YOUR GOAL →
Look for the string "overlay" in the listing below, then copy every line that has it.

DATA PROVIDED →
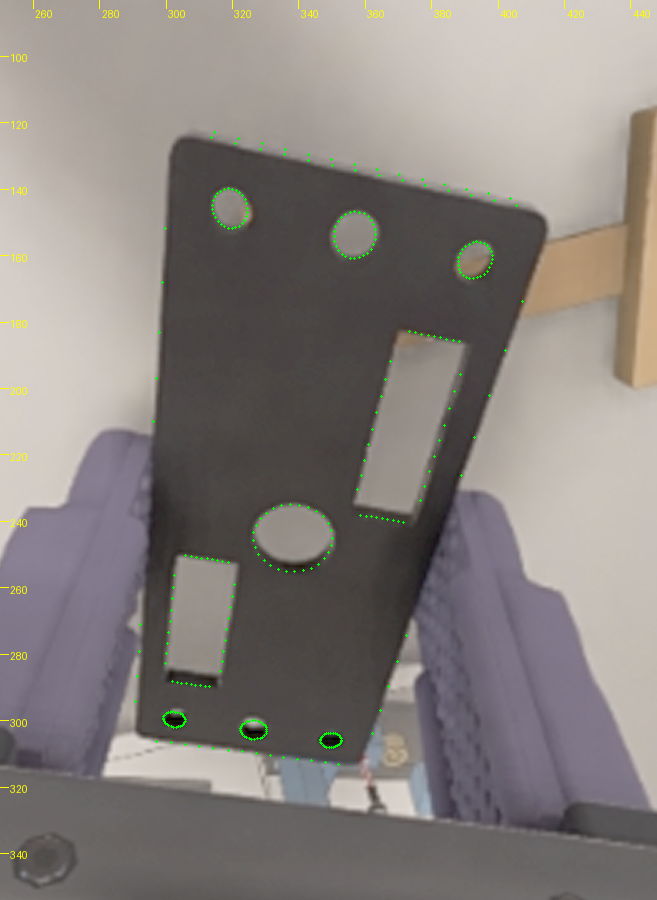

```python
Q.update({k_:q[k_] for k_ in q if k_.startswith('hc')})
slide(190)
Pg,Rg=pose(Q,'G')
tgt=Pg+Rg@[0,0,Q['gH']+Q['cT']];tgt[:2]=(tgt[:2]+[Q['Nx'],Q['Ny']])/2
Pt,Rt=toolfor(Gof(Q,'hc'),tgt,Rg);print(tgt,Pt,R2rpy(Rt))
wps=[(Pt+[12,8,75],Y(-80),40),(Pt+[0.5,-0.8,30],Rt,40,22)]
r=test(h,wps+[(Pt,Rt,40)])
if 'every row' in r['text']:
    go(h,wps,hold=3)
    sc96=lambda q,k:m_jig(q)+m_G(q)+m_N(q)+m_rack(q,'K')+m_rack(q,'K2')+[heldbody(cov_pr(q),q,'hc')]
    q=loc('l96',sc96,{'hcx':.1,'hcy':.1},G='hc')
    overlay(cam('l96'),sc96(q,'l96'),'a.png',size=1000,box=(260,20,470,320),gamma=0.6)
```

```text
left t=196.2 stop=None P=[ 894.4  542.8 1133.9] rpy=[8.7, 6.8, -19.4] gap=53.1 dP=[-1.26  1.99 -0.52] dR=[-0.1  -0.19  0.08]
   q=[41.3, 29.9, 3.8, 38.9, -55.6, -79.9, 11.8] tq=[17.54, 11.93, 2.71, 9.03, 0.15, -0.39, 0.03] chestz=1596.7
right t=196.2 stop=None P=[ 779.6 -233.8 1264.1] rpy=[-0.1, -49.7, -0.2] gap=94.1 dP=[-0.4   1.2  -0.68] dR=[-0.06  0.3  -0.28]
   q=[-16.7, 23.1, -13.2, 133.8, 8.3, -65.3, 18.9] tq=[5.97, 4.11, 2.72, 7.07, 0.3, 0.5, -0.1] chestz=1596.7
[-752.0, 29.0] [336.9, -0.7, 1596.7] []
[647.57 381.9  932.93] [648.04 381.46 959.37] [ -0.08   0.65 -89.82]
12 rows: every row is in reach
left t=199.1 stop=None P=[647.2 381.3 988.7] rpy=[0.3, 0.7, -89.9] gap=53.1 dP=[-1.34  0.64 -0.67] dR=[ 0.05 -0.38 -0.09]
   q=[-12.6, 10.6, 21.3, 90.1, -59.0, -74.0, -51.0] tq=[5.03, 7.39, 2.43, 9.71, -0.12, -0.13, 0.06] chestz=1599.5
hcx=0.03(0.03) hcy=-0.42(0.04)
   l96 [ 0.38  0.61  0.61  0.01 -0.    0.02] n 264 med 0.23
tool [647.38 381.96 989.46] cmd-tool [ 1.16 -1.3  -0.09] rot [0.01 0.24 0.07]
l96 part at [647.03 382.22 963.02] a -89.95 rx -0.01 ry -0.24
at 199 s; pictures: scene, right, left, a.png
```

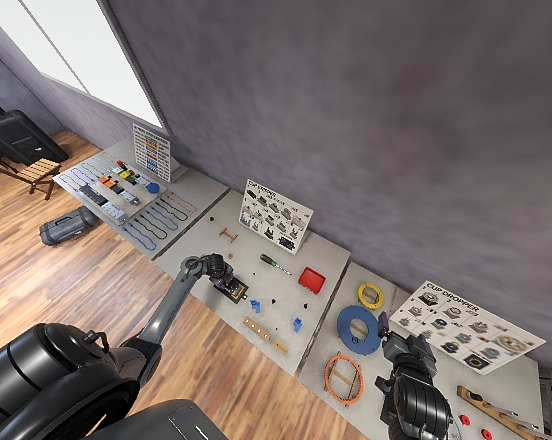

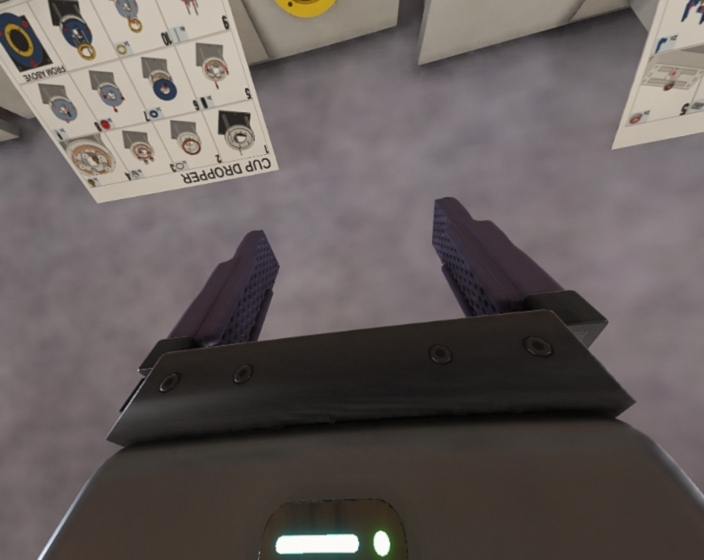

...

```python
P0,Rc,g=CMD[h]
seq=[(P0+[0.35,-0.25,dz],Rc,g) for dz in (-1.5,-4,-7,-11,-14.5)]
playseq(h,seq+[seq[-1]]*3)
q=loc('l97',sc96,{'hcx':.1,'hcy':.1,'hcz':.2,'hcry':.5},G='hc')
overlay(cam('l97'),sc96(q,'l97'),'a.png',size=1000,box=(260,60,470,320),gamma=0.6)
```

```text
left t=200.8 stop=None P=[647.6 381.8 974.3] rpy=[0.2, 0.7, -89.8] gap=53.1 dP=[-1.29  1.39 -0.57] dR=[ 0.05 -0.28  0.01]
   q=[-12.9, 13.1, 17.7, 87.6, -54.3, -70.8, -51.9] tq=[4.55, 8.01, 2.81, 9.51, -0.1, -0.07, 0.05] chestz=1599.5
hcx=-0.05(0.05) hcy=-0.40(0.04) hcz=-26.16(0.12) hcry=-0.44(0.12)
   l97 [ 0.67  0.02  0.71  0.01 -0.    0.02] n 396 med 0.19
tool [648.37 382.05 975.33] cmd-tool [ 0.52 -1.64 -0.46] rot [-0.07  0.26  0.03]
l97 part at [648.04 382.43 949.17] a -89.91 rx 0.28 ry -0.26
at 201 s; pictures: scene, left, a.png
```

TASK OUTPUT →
    overlay(cam('l96'),sc96(q,'l96'),'a.png',size=1000,box=(260,20,470,320),gamma=0.6)
overlay(cam('l97'),sc96(q,'l97'),'a.png',size=1000,box=(260,60,470,320),gamma=0.6)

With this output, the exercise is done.